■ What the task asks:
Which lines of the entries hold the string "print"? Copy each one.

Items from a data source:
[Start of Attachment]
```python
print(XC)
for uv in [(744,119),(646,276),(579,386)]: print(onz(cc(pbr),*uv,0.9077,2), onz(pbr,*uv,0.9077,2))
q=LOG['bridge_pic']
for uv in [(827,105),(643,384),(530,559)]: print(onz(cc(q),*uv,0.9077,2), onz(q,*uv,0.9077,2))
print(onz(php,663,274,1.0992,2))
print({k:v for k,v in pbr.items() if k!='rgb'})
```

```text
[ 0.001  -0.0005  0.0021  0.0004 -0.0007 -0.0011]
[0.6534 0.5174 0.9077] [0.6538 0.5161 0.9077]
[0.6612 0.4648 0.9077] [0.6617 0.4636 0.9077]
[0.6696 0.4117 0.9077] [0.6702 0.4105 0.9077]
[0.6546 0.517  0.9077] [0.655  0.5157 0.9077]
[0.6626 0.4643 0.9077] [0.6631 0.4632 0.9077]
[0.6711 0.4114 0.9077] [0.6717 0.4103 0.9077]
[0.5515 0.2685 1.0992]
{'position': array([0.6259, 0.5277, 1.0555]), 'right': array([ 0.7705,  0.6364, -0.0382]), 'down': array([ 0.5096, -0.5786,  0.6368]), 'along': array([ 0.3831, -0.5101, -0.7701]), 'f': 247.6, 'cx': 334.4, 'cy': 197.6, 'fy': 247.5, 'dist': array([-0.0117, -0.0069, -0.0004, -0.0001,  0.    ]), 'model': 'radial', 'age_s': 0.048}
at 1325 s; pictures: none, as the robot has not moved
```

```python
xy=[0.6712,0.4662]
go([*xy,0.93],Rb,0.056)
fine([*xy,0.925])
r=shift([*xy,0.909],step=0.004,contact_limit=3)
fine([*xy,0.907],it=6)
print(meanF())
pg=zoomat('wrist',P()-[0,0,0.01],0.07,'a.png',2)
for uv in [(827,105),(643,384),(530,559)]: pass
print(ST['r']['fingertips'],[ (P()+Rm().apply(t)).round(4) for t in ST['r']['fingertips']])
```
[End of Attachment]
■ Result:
print(XC)
for uv in [(744,119),(646,276),(579,386)]: print(onz(cc(pbr),*uv,0.9077,2), onz(pbr,*uv,0.9077,2))
for uv in [(827,105),(643,384),(530,559)]: print(onz(cc(q),*uv,0.9077,2), onz(q,*uv,0.9077,2))
print(onz(php,663,274,1.0992,2))
print({k:v for k,v in pbr.items() if k!='rgb'})
print(meanF())
print(ST['r']['fingertips'],[ (P()+Rm().apply(t)).round(4) for t in ST['r']['fingertips']])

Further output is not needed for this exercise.